Remesh parameters (in local_remesh_from_indices):

ms.meshing_isotropic_explicit_remeshing(
    iterations=20,            # More = smoother triangles, slower
    targetlen=ml.PercentageValue(0.100007),   # Target edge length as % of mesh bbox
    maxsurfdist=ml.PercentageValue(0.199988)  # Max deviation from original surface
)

Step 3 — Smooth the seam (smooth_remeshed.py)

What it does: Imports the remeshed PLY into a fresh Blender scene, re-selects the boundary band by world-space position (using the geometry saved in cut_plane.json), and applies Blender's built-in Smooth operator to the selected vertices.
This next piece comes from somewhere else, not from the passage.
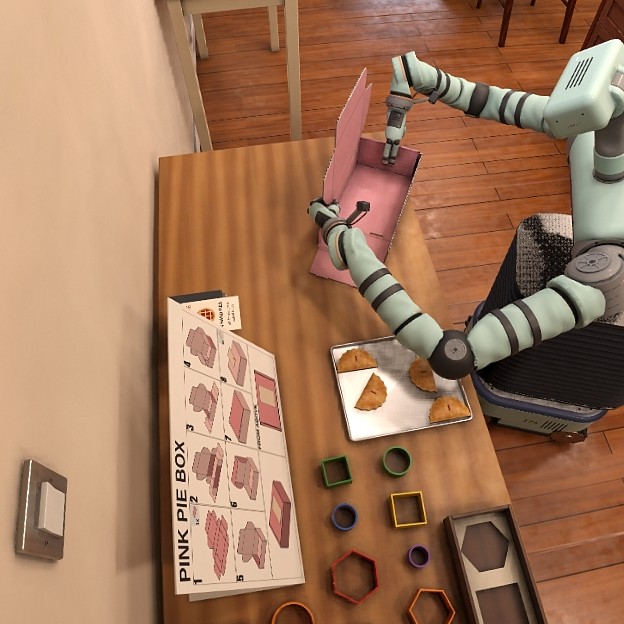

Repeats until no self-intersections remain, then attempts a geometric intersection repair if smoothing alone is insufficient. Exports the final cleaned mesh.

Configure the script — edit these lines at the top of smooth_remeshed.py:

# ⚠️ Path to your working directory
WORK_DIR: str = "/Users/antonhoyer/Documents/git-repositories/head_bisection"
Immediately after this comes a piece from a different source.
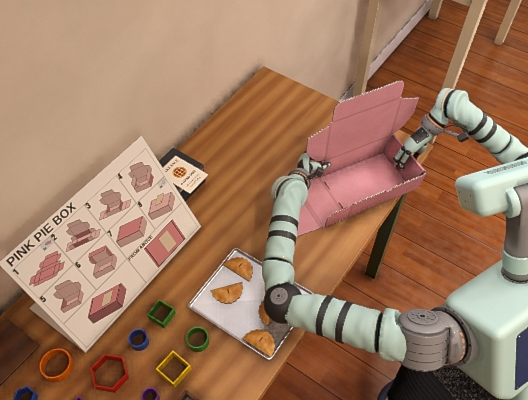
# ⚠️ Remeshed PLY from step 2 (used as fallback if cut_plane.json has no entry)
DEFAULT_REMESHED_PLY: str = os.path.join(WORK_DIR, "mesh_in_remeshed.ply")

# ⚠️ Output path for the smoothed final mesh
DEFAULT_SMOOTHED_PLY: str = os.path.join(WORK_DIR, "mesh_smoothed.ply")
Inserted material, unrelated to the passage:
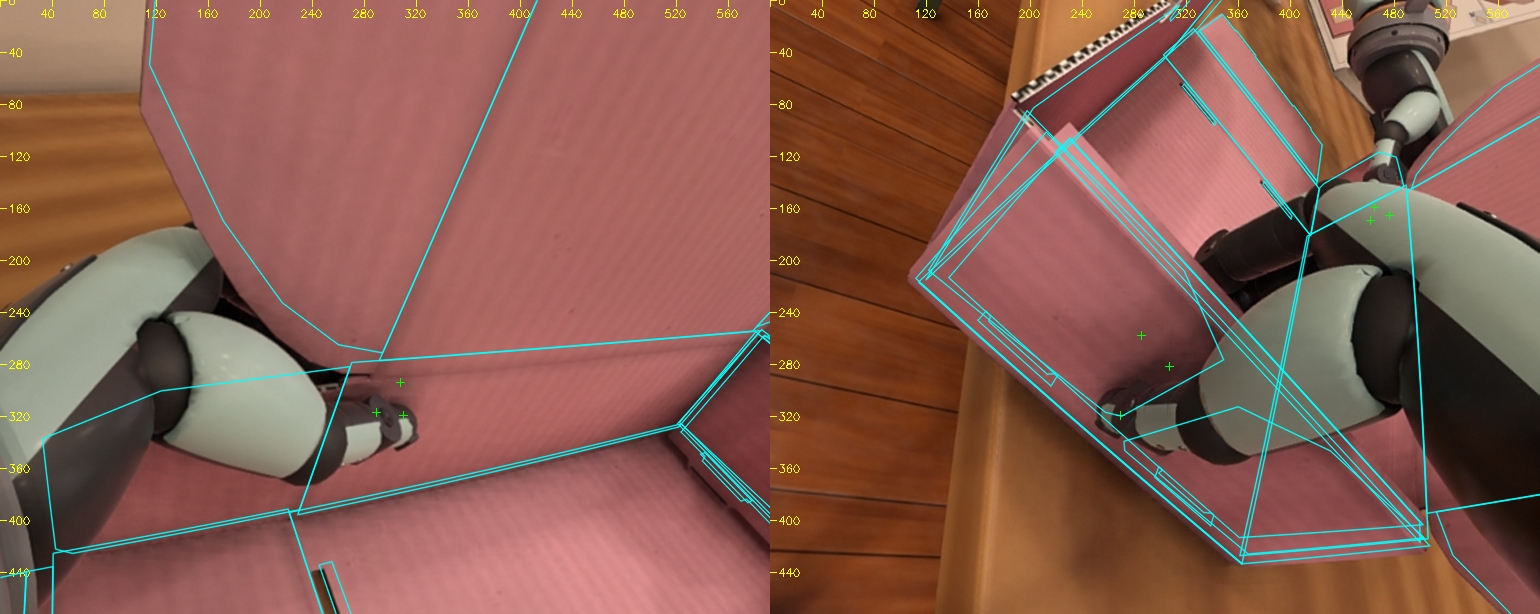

The script reads the remeshed PLY path from cut_plane.json if present (written automatically by step 1). If your mesh name is different from mesh_in, make sure cut_plane.json was generated by step 1 with the correct mesh name, or update DEFAULT_REMESHED_PLY manually.

Smoothing parameters:

SMOOTH_ITERATIONS: int = 10   # Passes per round (higher = smoother per round)
SMOOTH_FACTOR: float = 0.5    # 0.0–1.0, identical to Blender's Smooth factor slider
MAX_SMOOTH_ROUNDS: int = 5    # Safety cap on smooth+check rounds before repair

Run from Blender:

# Background mode (no UI):
blender --background --python smooth_remeshed.py

# With an open .blend file (useful for debugging — mesh will be visible):
blender your_file.blend --python smooth_remeshed.py

Or paste/run directly in Blender's Scripting workspace.

The script will print per-round intersection counts and whether it passed or required the geometric repair fallback.


File Reference

File Purpose Created by
bisect_head_torso.py Cut mesh + export indices — (run in Blender)
RemeshVertices.py Selective remesh of boundary — (run with Python)
smooth_remeshed.py Seam smoothing + intersection repair — (run in Blender)
save_indices.py Standalone helper to export selected face indices from Blender manually
mesh_in_cut.ply Cut mesh (head removed) Step 1
mesh_in_vertices.txt Boundary vertex indices Step 1
selected_faces.txt Boundary face indices Step 1
cut_plane.json Cut plane world-space geometry Step 1
mesh_in_remeshed.ply Selectively remeshed mesh Step 2
remesh_log_*.txt Remesh statistics log Step 2
mesh_smoothed.ply Final smoothed output mesh Step 3

Troubleshooting

Remesh spreads over the whole mesh (dilation issue) The BFS dilation is clipped to a spatial bounding box around the original selection. Check the Faces within bbox line in the remesh log. If the number is very high, your original selection may be too large or spread across the mesh.

No vertices selected in step 3 The margin_factor stored in cut_plane.json (from step 1) controls the selection band width. If the remesher moved vertices significantly, the band may miss them. Increase MARGIN_FACTOR in bisect_head_torso.py and re-run step 1 to regenerate cut_plane.json.

Self-intersections remain after smoothing The script automatically falls back to bpy.ops.mesh.intersect(use_self=True) which cuts the mesh at the actual intersection lines and resolves them geometrically. Increase MAX_SMOOTH_ROUNDS if you want more smoothing attempts before the repair.

Step 2 is very slow / appears stuck Normal for large meshes. Progress is printed every chunk. The selection re-injection (range-based) and the remesh itself (20 iterations) are the slow parts. Check the console for Starting remeshing on N faces... — once you see that, the remesher is running.